Aún tengo demasiado miedo para vomitar sola y tu te vas.
La ultima vez yo estaba desnuda y acabábamos de follar. Aún me agarraba el pelo, pero ya se había corrido. Recuerdo aquella sensación de saber que nada malo podía pasar, porque aún estaba allí.
Esta vez estaba vestida, y la última vez que follamos fue cuando aun dudabas de nuestro sentido, de nuestro futuro. Me cogías el pelo como quien coge lo que ya se ha caído.
Jamás había visto caminar tanta tristeza junta. Solo la lluvia podía competir con sus lágrimas.
Ni siquiera caminar con 20 cuchillos clavados en la espalda sería más duro, todo era dolor.
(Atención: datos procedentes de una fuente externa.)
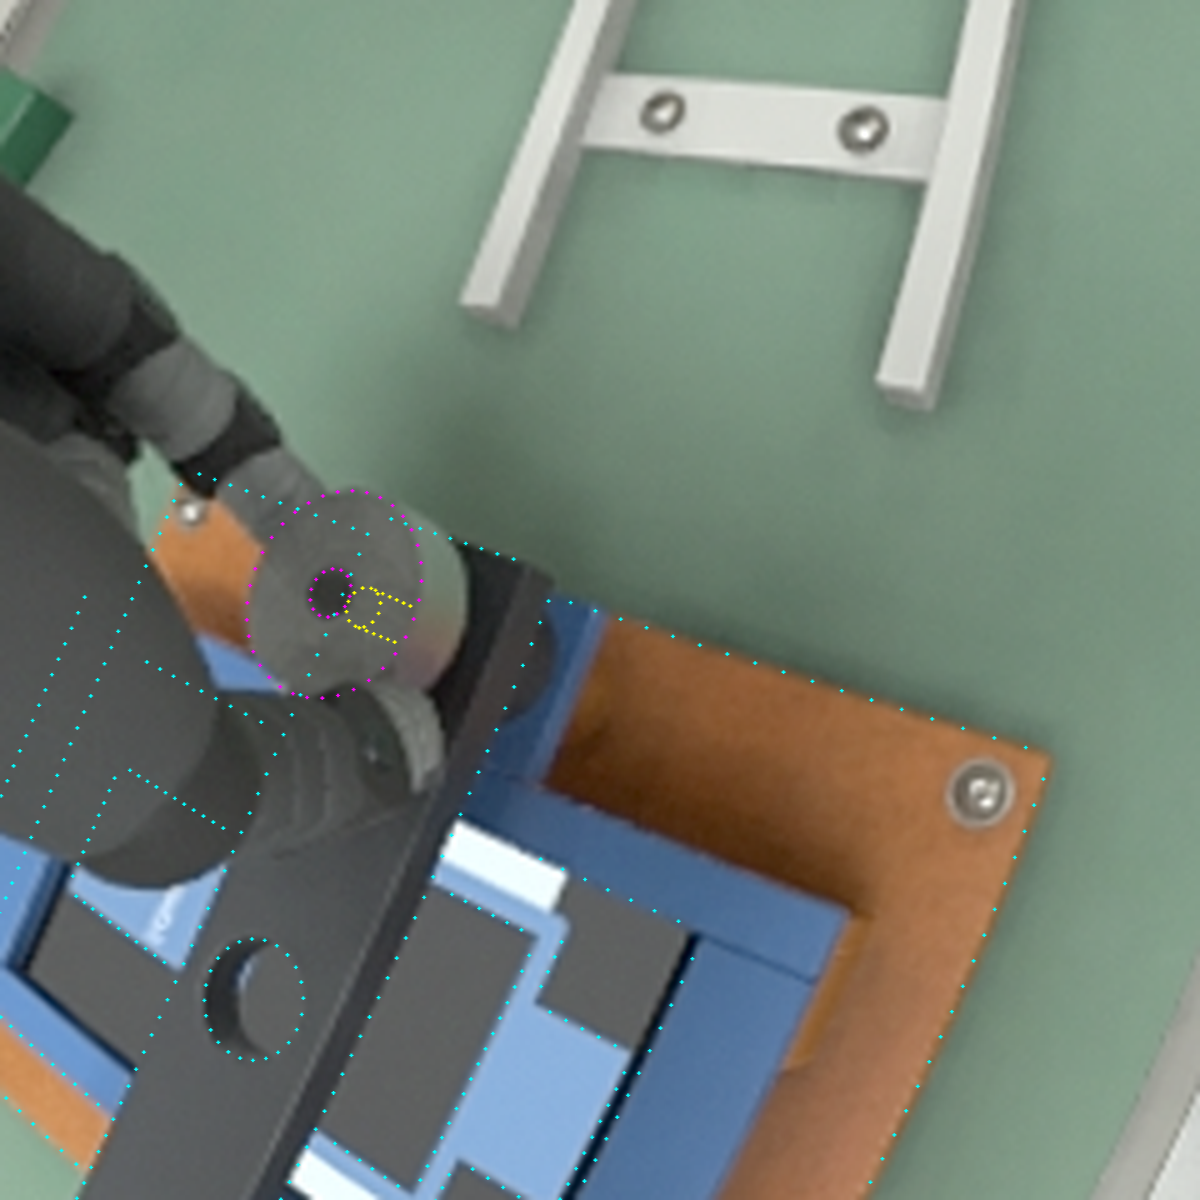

Un dolor que uno no quiere sentir jamás, pero un dolor que todos sufrimos alguna vez en la vida.
Pensamos en que pasen los días rápido, las noches que sean de sueños profundos e intensos, sin desvelo. Pensamos en no vivir por el dolor, no queremos ser capaces de afrontarlo. Cuando algo acaba nos aferramos como nunca al pasado, a todas las palabras que nunca dijimos, nos aferramos a la esperanza de algo que nunca pasó. Lo imaginamos, lo soñamos, lo sentimos y lo hacemos nuestro. Y mientras tanto la vida pasa por delante nuestra, esperando que sea la hora, que pase todo y no pensamos en armarnos de valentía para superarlo. Esperamos y esperamos a que pase y lo único que pasa es el tiempo que nos pertenece. Y seguimos aferrándonos a la nostalgia de todo aquello que nunca pasó.
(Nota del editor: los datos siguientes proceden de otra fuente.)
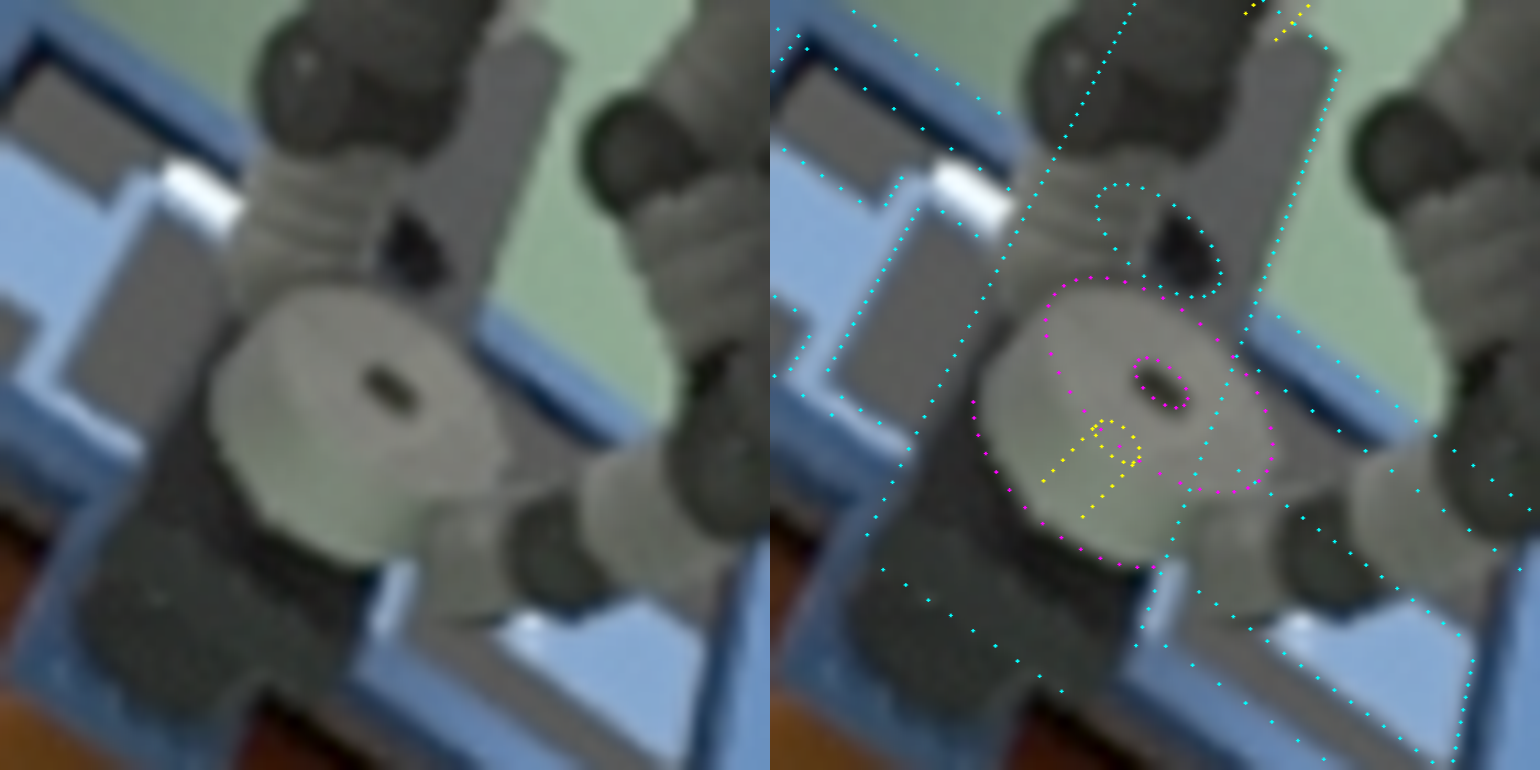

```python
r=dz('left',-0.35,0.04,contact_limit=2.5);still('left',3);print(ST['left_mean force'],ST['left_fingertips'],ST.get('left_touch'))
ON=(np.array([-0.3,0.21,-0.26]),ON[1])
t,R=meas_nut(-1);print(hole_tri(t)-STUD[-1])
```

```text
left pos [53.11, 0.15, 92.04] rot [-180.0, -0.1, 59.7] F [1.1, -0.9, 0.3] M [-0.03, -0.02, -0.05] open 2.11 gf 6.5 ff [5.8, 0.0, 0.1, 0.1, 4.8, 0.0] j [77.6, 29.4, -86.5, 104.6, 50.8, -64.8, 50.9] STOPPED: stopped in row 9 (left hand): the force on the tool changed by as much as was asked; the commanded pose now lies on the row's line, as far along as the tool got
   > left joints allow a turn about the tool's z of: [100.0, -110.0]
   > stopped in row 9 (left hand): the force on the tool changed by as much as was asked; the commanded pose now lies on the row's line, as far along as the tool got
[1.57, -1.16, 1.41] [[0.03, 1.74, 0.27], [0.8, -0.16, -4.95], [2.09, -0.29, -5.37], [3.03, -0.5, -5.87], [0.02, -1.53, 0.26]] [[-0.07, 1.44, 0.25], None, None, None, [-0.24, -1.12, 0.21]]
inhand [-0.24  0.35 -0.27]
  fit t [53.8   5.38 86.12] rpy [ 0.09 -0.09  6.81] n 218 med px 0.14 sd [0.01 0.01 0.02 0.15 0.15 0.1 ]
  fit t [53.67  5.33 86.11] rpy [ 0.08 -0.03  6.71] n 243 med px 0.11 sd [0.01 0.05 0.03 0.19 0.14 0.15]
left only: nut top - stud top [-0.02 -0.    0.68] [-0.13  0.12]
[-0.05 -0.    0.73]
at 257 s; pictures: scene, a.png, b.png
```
Debemos afrontar la vida como viene, debemos ser fuertes en todo momento, aunque nuestra fortaleza se rompa. Soy capaz de decir veinte veces al día que no puedo, y no creerlo ni una sola. La intensidad de una sonrisa se mide con toda la fuerza que el dolor de lo vivido le dió.
Cuando una persona muere la perdemos para siempre, cuando un amor se va también. Pero es más duro por que aún preservamos la esperanza de que regrese, de que regrese con toda la fuerza, incluso con más de la que se fue. Cuando perdemos a alguien ya no podemos hacer nada, es por eso que debemos hacer lo que esté en nuestra mano para ser felices. Aprender que nuestra felicidad depende exclusivamente de nosotros mismos es muy difícil. Somos felices cuando estamos rodeados, cuando compartimos con alguien, pero en realidad somos nosotros quienes sonreímos, quienes sentimos ese placer, quienes pronunciamos nuestra sonrisa.
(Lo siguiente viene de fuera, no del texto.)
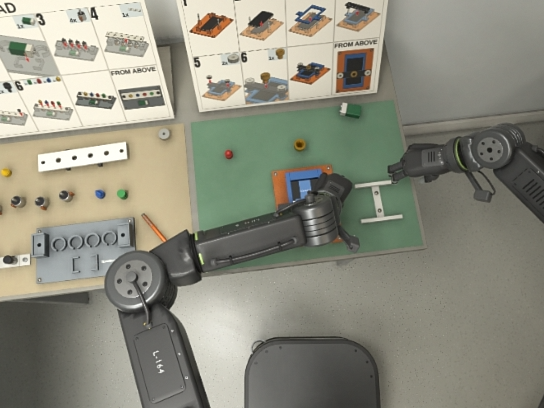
Desgraciadamente nosotros somos nuestro peor enemigo. Perderse resulta fácil, martirizarse más. Y de repente nos vemos sumergidos en un torbellino de constantes pensamientos negativos que han nacido con un solo fin, autodestruirnos. Y esa es nuestra lucha. Una lucha que dura toda la vida, a veces fría, a veces pasajera, a veces eterna. Pero la verdad, es que nada dura para siempre. Somos finitos, y como finitos debemos aceptar que todo nuestro mundo también lo es.
Así que este dolor de final, de treintayunos imposibles se irá, como tú te has ido.
Y yo seguiré cuidando mi sonrisa, para seguir escuchando que ojalá el mundo se refugiase en ella.